Studio album by Ian Moss
- Released: 1 August 1989
- Recorded: September 1988 – January 1989
- Studios: Rhinoceros Studios, Sydney and Oceanways Studios, Los Angeles
- Genres: Rock, pop rock, blues rock
- Length: 44:53
- Label: Mushroom
- Producers: Chris Lord-Alge, Ian Moss

Ian Moss chronology
|  | Matchbook (1989) | Worlds Away (1991) |

Singles from Matchbook
- "Tucker's Daughter" Released: 7 November 1988; "Telephone Booth" Released: 19 June 1989; "Out of the Fire" Released: September 1989; "Mr. Rain" Released: December 1989;

= Matchbook (Ian Moss album) =

Matchbook is the debut solo studio album by Australian singer-guitarist, Ian Moss, a member of pub rockers, Cold Chisel. Six of its ten tracks were written by fellow Cold Chisel bandmate, Don Walker, and three were co-written by Moss and Walker. The album was released in August 1989 and peaked at number 1 on the ARIA Albums Chart; it remained in the Top 10 for 14 weeks and shipped more than 200,000 copies. It also reached the Top 20 on the Official New Zealand Music Chart.

Moss described the album's sound to Beryl Cook of The Canberra Times, "it's definitely fairly R&B with a white soul edge to it, with a hint of rock and roll and plenty of big guitar over the top."

Matchbook provided four singles, "Tucker's Daughter" (November 1988, which reached No. 2 on the ARIA Singles Chart), "Telephone Booth" (June 1989, No. 7), "Out of the Fire" (September, No. 29) and "Mr. Rain" (December). "Tucker's Daughter" also peaked at No. 6 in New Zealand, where "Telephone Booth" got to No. 29.

At the ARIA Music Awards of 1990 the album was nominated for and won three categories: Album of the Year, Best Male Artist and Breakthrough Artist – Album for Moss. At the same ceremony, for "Tucker's Daughter", Moss won Breakthrough Artist – Single and Song of the Year (shared with Walker), as well as nominated for Single of the Year.

A limited edition white vinyl version of Matchbook was released on 1 June 2018.

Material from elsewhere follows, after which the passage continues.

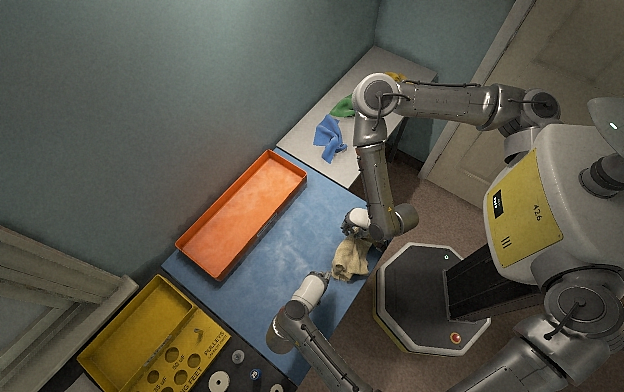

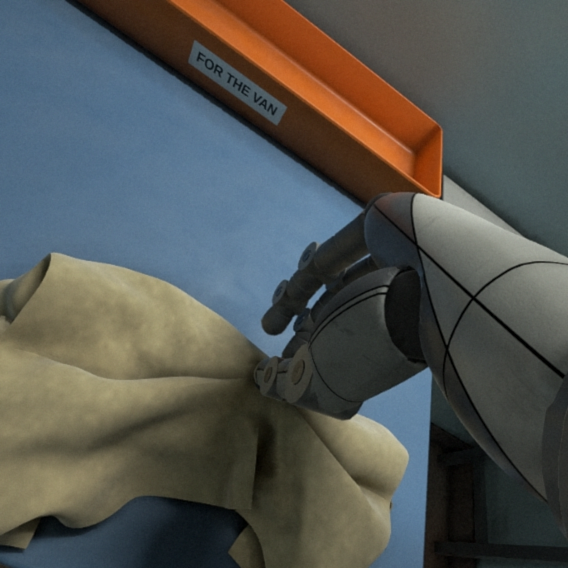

A 30th Anniversary edition was released in August 2019.

==Reception==

Australian musicologist, Ian McFarlane, found the album displayed Moss' "exemplary, controlled guitar technique, but also highlighted his soulful voice ... [he] handled all lead vocals with considerable style and authority". The Canberra Times Penelope Layland opined, "It is faultless at what it does... The music on the album is mainly blues-influenced rock, although some tracks, such as the funky 'Mr Rain', break away from the mould."

==Track listing==

D53307
| No. | Title | Writer(s) | Length |
|---|---|---|---|
| 1. | "Tucker's Daughter" | Don Walker, Ian Moss | 4:35 |
| 2. | "Telephone Booth" | Walker | 3:04 |
| 3. | "Out of the Fire" | Walker, Moss | 4:58 |
| 4. | "Mr. Rain" | Moss, Sally Tiven, Jon Tiven | 4:20 |
| 5. | "Matchbook" | Walker | 4:33 |
| 6. | "Such a Beautiful Thing" | Walker | 3:59 |
| 7. | "I've Got You" | Walker, Moss, Steve Prestwich | 5:15 |
| 8. | "Pretty Face" | Walker | 5:25 |
| 9. | "Tangletown" | Walker | 4:17 |
| 10. | "I'll Remember You" | Walker | 4:27 |

==Charts==

===Weekly charts===

| Chart (1989/90) | Peak position |
|---|---|
| Australian Albums (ARIA) | 1 |
| New Zealand Albums (RMNZ) | 19 |

===Year-end charts===

| Chart (1989) | Position |
|---|---|
| Australian Albums (ARIA) | 22 |
| Australian Artist Albums (ARIA) | 6 |

==Certifications==

| Region | Certification | Certified units/sales |
| Australia (ARIA) | 2× Platinum | 140,000^{^} |
^{^} Shipments figures based on certification alone.